Meaningful community engagement and consultation is an essential element of effective prevention, treatment, and harm reduction. The voices and experiences of people who use drugs are crucial. Stigma and discrimination deter health-care access for those who use drugs and reduce treatment entry and retention.
Policy
The debate on drug policy typically focuses on legalisation and is too often polarised. Policy makers need to explore the continuum of policy options, including radical changes when the evidence indicates that these could produce substantial public health benefit. A genuine public health approach to drug use would focus less on the legal status of a particular drug and more on the harms and benefits of all psychoactive substance use, including tobacco, alcohol, and pharmaceutical drugs. Countries contemplating cannabis regulation should heed lessons from alcohol and tobacco policies to avoid a form of commercialisation that advances corporate interests over public health and promotes damaging patterns of cannabis use.

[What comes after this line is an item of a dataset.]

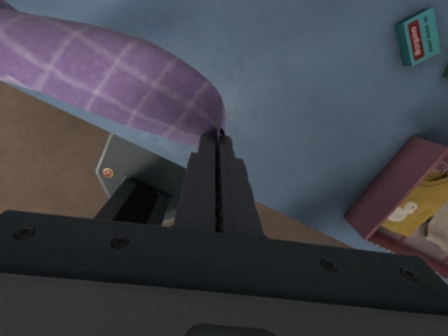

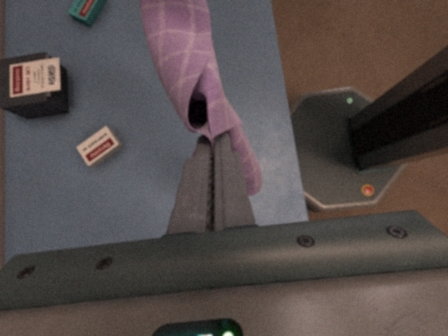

Demographic and social changes mean that the future health costs of drug use are increasingly likely to be borne by low-income and middle-income countries (LMICs). International and scientific dialogue can allow countries to benefit from evidence on effectiveness and avoid policy mistakes made by high-income countries, while recognising that responses effective in one cultural context may need cultural adaption in another. More data are needed from LMICs and on the interplay between drug use and economic and sociopolitical factors to better inform policy.
Finally, a stronger policy case needs to be made for investment in effective prevention and treatment initiatives. Credible estimates of the budgetary and public health impacts of different approaches are needed, including those which are ineffective. We need to ascertain the cost-effectiveness of different interventions and intervention combinations for the optimum allocation of scarce resources and health equality.